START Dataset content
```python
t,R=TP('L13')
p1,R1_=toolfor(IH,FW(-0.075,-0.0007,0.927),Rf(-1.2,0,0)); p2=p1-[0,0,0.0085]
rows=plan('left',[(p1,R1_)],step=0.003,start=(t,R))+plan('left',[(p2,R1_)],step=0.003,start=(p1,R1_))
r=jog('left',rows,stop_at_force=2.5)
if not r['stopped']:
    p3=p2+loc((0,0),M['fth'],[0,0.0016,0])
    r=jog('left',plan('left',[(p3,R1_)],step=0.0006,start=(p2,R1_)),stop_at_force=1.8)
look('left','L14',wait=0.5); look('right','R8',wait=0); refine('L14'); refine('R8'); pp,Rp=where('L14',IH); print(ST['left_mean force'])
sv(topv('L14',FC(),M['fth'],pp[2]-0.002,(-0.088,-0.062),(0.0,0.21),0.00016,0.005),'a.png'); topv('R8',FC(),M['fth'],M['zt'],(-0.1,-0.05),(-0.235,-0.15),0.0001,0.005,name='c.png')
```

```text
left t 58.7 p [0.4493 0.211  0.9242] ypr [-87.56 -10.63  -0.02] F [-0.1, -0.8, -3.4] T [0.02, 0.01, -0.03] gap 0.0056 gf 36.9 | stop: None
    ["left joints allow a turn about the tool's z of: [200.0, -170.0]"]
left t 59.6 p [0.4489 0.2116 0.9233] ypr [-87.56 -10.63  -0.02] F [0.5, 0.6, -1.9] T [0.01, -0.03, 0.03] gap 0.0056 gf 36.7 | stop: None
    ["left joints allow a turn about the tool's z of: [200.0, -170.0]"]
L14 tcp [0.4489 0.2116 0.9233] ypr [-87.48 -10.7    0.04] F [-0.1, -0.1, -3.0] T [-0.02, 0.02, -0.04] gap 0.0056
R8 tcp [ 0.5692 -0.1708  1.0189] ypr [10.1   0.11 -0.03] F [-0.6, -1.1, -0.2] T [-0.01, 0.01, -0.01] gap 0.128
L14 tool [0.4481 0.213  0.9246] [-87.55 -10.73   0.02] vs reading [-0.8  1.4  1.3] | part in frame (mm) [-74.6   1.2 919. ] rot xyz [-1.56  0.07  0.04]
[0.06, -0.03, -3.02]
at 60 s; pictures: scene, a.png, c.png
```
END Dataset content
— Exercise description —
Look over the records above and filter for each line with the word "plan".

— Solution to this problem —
rows=plan('left',[(p1,R1_)],step=0.003,start=(t,R))+plan('left',[(p2,R1_)],step=0.003,start=(p1,R1_))
    r=jog('left',plan('left',[(p3,R1_)],step=0.0006,start=(p2,R1_)),stop_at_force=1.8)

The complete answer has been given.